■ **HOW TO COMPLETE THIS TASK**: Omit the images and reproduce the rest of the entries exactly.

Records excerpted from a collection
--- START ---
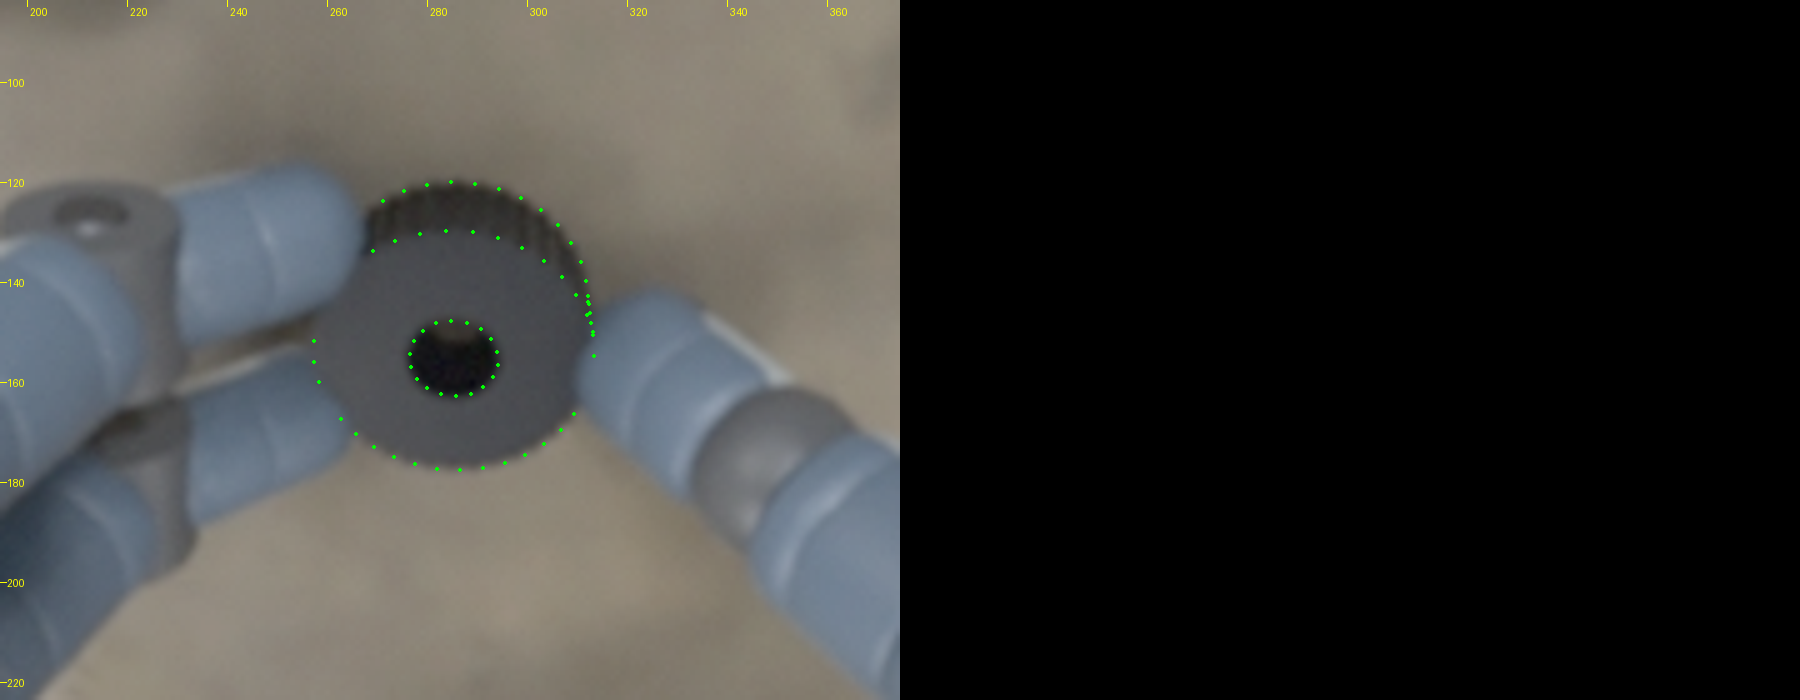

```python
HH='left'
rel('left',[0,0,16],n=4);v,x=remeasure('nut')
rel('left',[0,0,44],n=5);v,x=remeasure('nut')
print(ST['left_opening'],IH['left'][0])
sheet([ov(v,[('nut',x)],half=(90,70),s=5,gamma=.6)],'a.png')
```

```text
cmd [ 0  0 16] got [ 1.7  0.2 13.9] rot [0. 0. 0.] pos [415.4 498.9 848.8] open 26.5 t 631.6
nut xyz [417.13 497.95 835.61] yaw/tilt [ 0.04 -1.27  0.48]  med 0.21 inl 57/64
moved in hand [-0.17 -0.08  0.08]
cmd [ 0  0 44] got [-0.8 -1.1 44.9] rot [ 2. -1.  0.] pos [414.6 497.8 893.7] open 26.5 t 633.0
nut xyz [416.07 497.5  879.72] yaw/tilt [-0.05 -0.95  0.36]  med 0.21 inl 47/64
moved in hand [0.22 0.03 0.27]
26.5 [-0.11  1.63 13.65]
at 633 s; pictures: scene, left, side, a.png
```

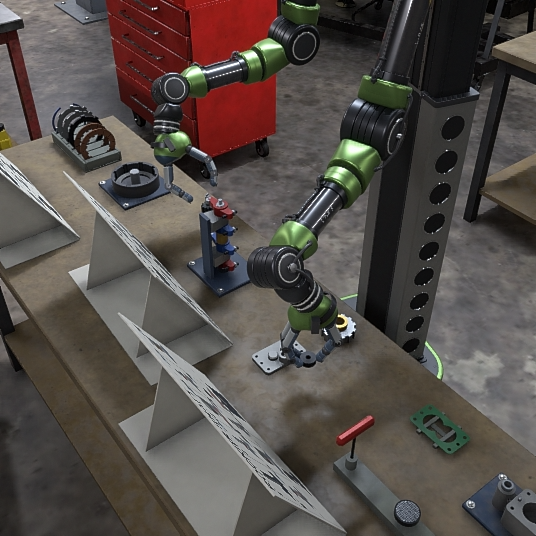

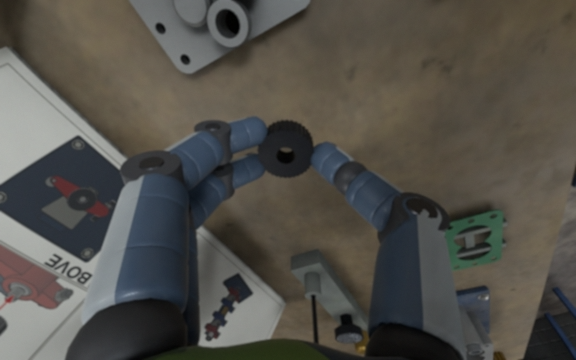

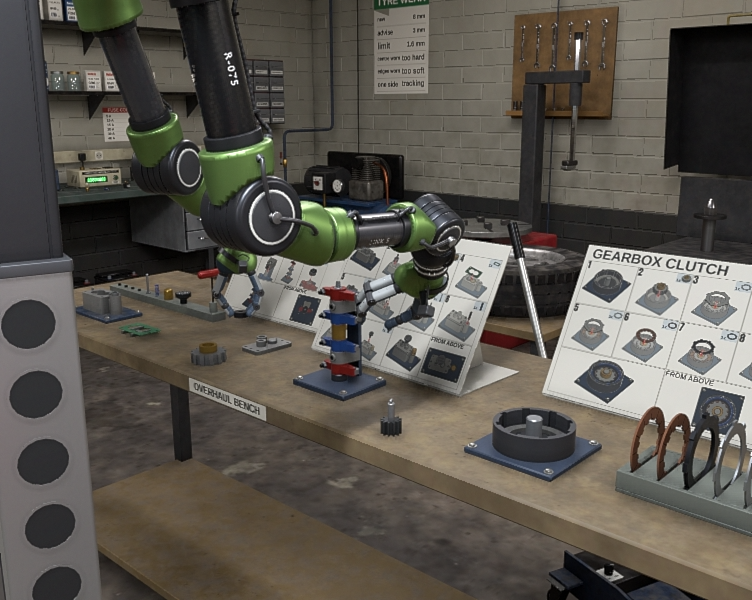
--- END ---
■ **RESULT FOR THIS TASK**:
```python
HH='left'
rel('left',[0,0,16],n=4);v,x=remeasure('nut')
rel('left',[0,0,44],n=5);v,x=remeasure('nut')
print(ST['left_opening'],IH['left'][0])
sheet([ov(v,[('nut',x)],half=(90,70),s=5,gamma=.6)],'a.png')
```

```text
cmd [ 0  0 16] got [ 1.7  0.2 13.9] rot [0. 0. 0.] pos [415.4 498.9 848.8] open 26.5 t 631.6
nut xyz [417.13 497.95 835.61] yaw/tilt [ 0.04 -1.27  0.48]  med 0.21 inl 57/64
moved in hand [-0.17 -0.08  0.08]
cmd [ 0  0 44] got [-0.8 -1.1 44.9] rot [ 2. -1.  0.] pos [414.6 497.8 893.7] open 26.5 t 633.0
nut xyz [416.07 497.5  879.72] yaw/tilt [-0.05 -0.95  0.36]  med 0.21 inl 47/64
moved in hand [0.22 0.03 0.27]
26.5 [-0.11  1.63 13.65]
at 633 s; pictures: scene, left, side, a.png
```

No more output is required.